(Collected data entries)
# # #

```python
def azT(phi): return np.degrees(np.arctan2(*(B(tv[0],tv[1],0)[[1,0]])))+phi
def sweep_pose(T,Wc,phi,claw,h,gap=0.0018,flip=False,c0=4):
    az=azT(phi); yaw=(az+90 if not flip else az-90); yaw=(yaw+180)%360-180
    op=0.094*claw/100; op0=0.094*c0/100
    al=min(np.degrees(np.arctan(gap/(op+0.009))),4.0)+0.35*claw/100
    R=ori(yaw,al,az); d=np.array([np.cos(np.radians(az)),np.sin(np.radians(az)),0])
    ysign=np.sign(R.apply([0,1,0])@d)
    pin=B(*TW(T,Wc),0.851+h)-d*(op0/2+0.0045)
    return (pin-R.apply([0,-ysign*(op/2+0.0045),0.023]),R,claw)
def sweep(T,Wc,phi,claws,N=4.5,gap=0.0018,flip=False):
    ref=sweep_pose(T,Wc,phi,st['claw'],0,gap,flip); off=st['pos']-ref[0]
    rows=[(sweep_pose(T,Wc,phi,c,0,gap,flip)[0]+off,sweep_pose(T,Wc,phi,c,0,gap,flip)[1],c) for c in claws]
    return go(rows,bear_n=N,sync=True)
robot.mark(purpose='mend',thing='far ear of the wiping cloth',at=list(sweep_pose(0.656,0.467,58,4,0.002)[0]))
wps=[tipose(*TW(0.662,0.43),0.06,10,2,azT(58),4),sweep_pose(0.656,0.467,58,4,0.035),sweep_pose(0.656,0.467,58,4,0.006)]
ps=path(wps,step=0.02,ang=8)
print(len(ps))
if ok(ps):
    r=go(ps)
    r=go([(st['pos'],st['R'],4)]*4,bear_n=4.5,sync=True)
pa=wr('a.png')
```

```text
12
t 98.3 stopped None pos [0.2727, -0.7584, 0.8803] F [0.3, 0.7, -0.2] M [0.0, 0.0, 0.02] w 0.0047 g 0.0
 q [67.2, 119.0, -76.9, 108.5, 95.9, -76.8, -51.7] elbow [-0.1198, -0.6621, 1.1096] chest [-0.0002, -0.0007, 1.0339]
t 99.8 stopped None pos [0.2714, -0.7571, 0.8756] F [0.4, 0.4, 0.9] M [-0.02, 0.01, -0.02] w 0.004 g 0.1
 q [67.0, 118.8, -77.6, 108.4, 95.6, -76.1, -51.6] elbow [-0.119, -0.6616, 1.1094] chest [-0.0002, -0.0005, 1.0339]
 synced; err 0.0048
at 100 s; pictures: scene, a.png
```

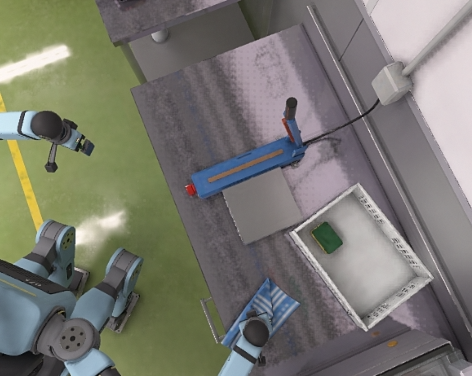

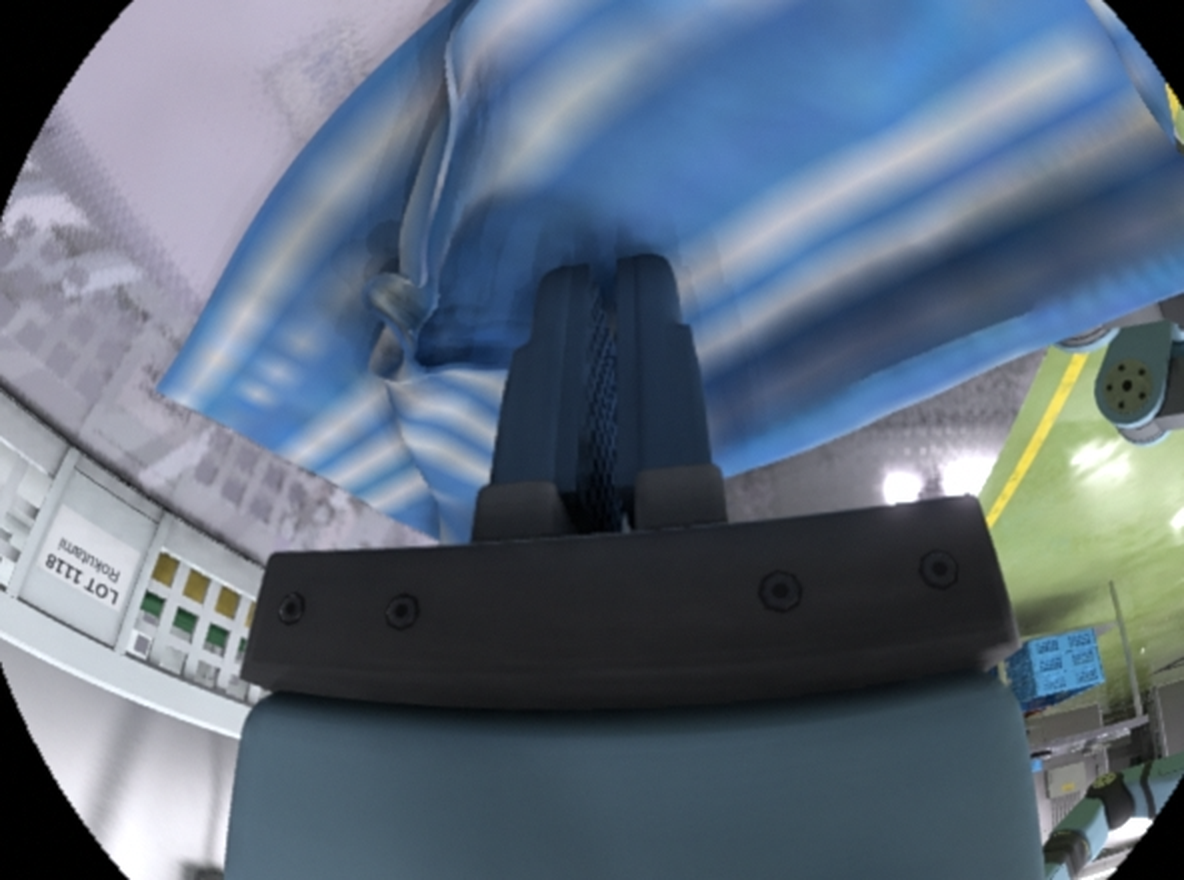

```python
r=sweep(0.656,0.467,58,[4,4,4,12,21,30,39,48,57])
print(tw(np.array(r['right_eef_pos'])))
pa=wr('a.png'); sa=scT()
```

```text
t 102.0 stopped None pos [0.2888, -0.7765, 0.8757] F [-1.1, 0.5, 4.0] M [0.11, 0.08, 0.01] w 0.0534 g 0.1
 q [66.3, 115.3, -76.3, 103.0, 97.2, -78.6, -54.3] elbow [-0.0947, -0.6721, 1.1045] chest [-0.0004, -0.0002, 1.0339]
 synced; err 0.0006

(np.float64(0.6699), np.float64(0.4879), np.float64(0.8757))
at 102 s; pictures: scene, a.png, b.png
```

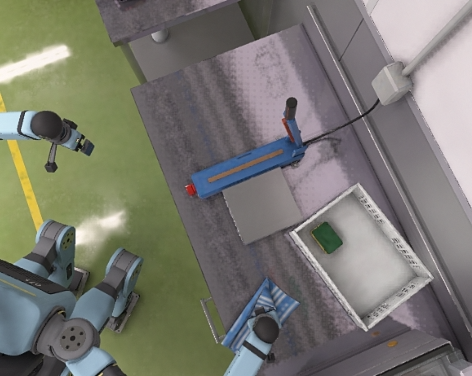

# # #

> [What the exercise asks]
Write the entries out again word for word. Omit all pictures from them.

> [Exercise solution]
```python
def azT(phi): return np.degrees(np.arctan2(*(B(tv[0],tv[1],0)[[1,0]])))+phi
def sweep_pose(T,Wc,phi,claw,h,gap=0.0018,flip=False,c0=4):
    az=azT(phi); yaw=(az+90 if not flip else az-90); yaw=(yaw+180)%360-180
    op=0.094*claw/100; op0=0.094*c0/100
    al=min(np.degrees(np.arctan(gap/(op+0.009))),4.0)+0.35*claw/100
    R=ori(yaw,al,az); d=np.array([np.cos(np.radians(az)),np.sin(np.radians(az)),0])
    ysign=np.sign(R.apply([0,1,0])@d)
    pin=B(*TW(T,Wc),0.851+h)-d*(op0/2+0.0045)
    return (pin-R.apply([0,-ysign*(op/2+0.0045),0.023]),R,claw)
def sweep(T,Wc,phi,claws,N=4.5,gap=0.0018,flip=False):
    ref=sweep_pose(T,Wc,phi,st['claw'],0,gap,flip); off=st['pos']-ref[0]
    rows=[(sweep_pose(T,Wc,phi,c,0,gap,flip)[0]+off,sweep_pose(T,Wc,phi,c,0,gap,flip)[1],c) for c in claws]
    return go(rows,bear_n=N,sync=True)
robot.mark(purpose='mend',thing='far ear of the wiping cloth',at=list(sweep_pose(0.656,0.467,58,4,0.002)[0]))
wps=[tipose(*TW(0.662,0.43),0.06,10,2,azT(58),4),sweep_pose(0.656,0.467,58,4,0.035),sweep_pose(0.656,0.467,58,4,0.006)]
ps=path(wps,step=0.02,ang=8)
print(len(ps))
if ok(ps):
    r=go(ps)
    r=go([(st['pos'],st['R'],4)]*4,bear_n=4.5,sync=True)
pa=wr('a.png')
```

```text
12
t 98.3 stopped None pos [0.2727, -0.7584, 0.8803] F [0.3, 0.7, -0.2] M [0.0, 0.0, 0.02] w 0.0047 g 0.0
 q [67.2, 119.0, -76.9, 108.5, 95.9, -76.8, -51.7] elbow [-0.1198, -0.6621, 1.1096] chest [-0.0002, -0.0007, 1.0339]
t 99.8 stopped None pos [0.2714, -0.7571, 0.8756] F [0.4, 0.4, 0.9] M [-0.02, 0.01, -0.02] w 0.004 g 0.1
 q [67.0, 118.8, -77.6, 108.4, 95.6, -76.1, -51.6] elbow [-0.119, -0.6616, 1.1094] chest [-0.0002, -0.0005, 1.0339]
 synced; err 0.0048
at 100 s; pictures: scene, a.png
```



```python
r=sweep(0.656,0.467,58,[4,4,4,12,21,30,39,48,57])
print(tw(np.array(r['right_eef_pos'])))
pa=wr('a.png'); sa=scT()
```

```text
t 102.0 stopped None pos [0.2888, -0.7765, 0.8757] F [-1.1, 0.5, 4.0] M [0.11, 0.08, 0.01] w 0.0534 g 0.1
 q [66.3, 115.3, -76.3, 103.0, 97.2, -78.6, -54.3] elbow [-0.0947, -0.6721, 1.1045] chest [-0.0004, -0.0002, 1.0339]
 synced; err 0.0006

(np.float64(0.6699), np.float64(0.4879), np.float64(0.8757))
at 102 s; pictures: scene, a.png, b.png
```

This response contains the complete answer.